If you’re looking at performance and trying to understand I/O on a per database level in SQL Server, sadly there is not a report in Management Studio that you can run from those available.
It will need some T-SQL to pull out this information from an existing DMV – sys.dm_io_virtual_file_stats.
The information returned by the DMV is data which has been recorded since the SQL Server was last restarted and so it is therefore cumulative data.
It helps the DBA to understand where the I/O distribution is across databases at both the data and log file level.
Let’s take a look at I/O at the database level using this T-SQL:
WITH IO_Per_DB AS (SELECT DB_NAME(database_id) AS Db , CONVERT(DECIMAL(12,2), SUM(num_of_bytes_read + num_of_bytes_written) / 1024 / 1024) AS TotalMb FROM sys.dm_io_virtual_file_stats(NULL, NULL) dmivfs GROUP BY database_id) SELECT Db ,TotalMb ,CAST(TotalMb / SUM(TotalMb) OVER() * 100 AS DECIMAL(5,2)) AS [I/O] FROM IO_Per_DB ORDER BY [I/O] DESC;
On my test instance this produces the following output:
I can see that the top I/O consumer is the sample MS database AdventureWorks and this is because I’ve been running some simple SELECT’s against the tables. If I start running queries against the others, the distribution will quickly change so it’s important not to assume anything about the results without regular sampling.

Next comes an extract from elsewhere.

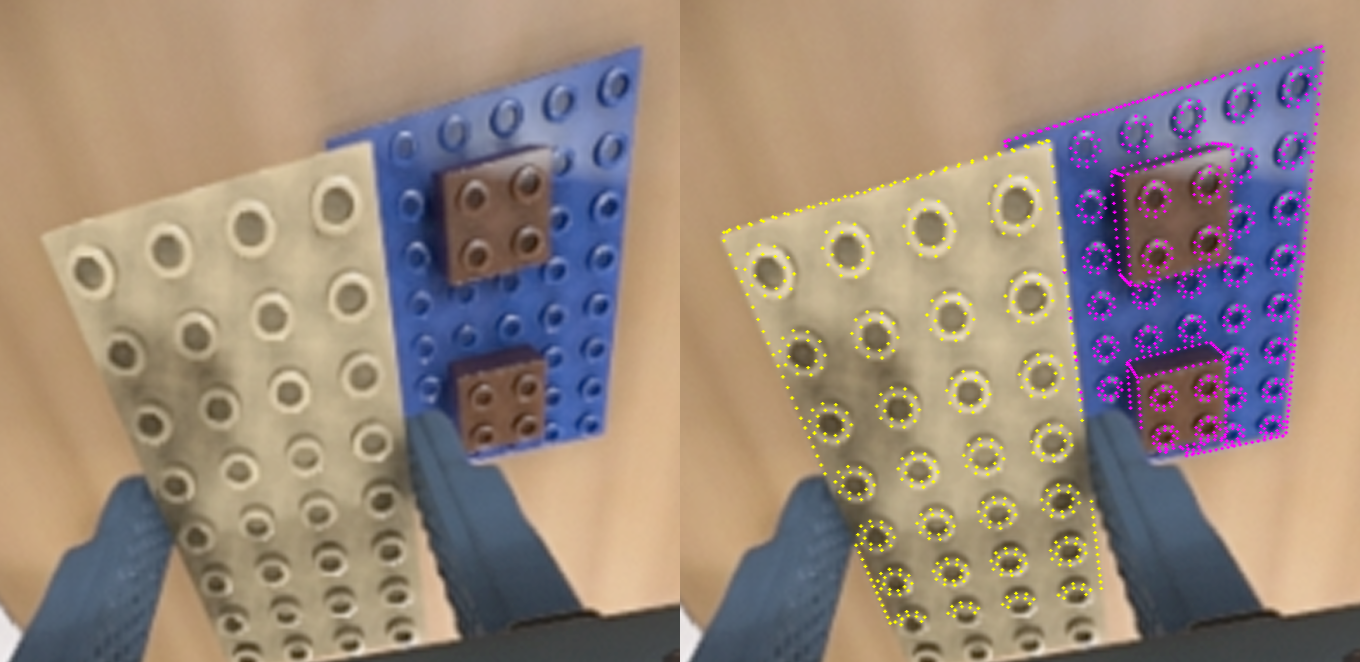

Take some scenario where workload patterns are constant across the day and the results do not change much. Then in the evening some large job runs which reads a lot of data from a database which is otherwise not very active during the day. At that time of the day, that database may show up at the top of the report having generated a lot of I/O. However after this time, normal workloads would resume and the results will change again.
Looking at I/O usage at the database file level in SQL Server
The results above are very high level. If you want to look in more detail, for example at the data file level, you can run something like this:
WITH IO_Per_DB_Per_File AS (SELECT DB_NAME(dmivfs.database_id) AS Db , CONVERT(DECIMAL(12,2), SUM(num_of_bytes_read + num_of_bytes_written) / 1024 / 1024) AS TotalMb , CONVERT(DECIMAL(12,2), SUM(num_of_bytes_read) / 1024 / 1024) AS TotalMbRead , CONVERT(DECIMAL(12,2), SUM(num_of_bytes_written) / 1024 / 1024) AS TotalMbWritten , CASE WHEN dmmf.type_desc = 'ROWS' THEN 'Data File' WHEN dmmf.type_desc = 'LOG' THEN 'Log File' END AS DataFileOrLogFile FROM sys.dm_io_virtual_file_stats(NULL, NULL) dmivfs JOIN sys.master_files dmmf ON dmivfs.file_id = dmmf.file_id AND dmivfs.database_id = dmmf.database_id GROUP BY dmivfs.database_id, dmmf.type_desc) SELECT Db , TotalMb , TotalMbRead , TotalMbWritten , DataFileOrLogFile , CAST(TotalMb / SUM(TotalMb) OVER() * 100 AS DECIMAL(5,2)) AS [I/O] FROM IO_Per_DB_Per_File ORDER BY [I/O] DESC;
I’ve included some extra columns here to help display the megabytes read and written as well as the data file the I/O was generated against.
In the following results, I ran an update against one of the larger tables to help demonstrate. You can see the log file for the AdventureWorks db saw some activity and the distribution of I/O is now more transparent.
MC says
There is a mistake in line 20 of the SQL for the section called “Looking at I/O usage at the database file level in SQL Server”. It should be “FROM IO_Per_DB_Per_File” instead of IO_PER_DB
Andy Hayes says
Thanks for letting me know, I have updated the page. 🙂
Ben says
Can I get the same data but by query instead? Or is that not possible?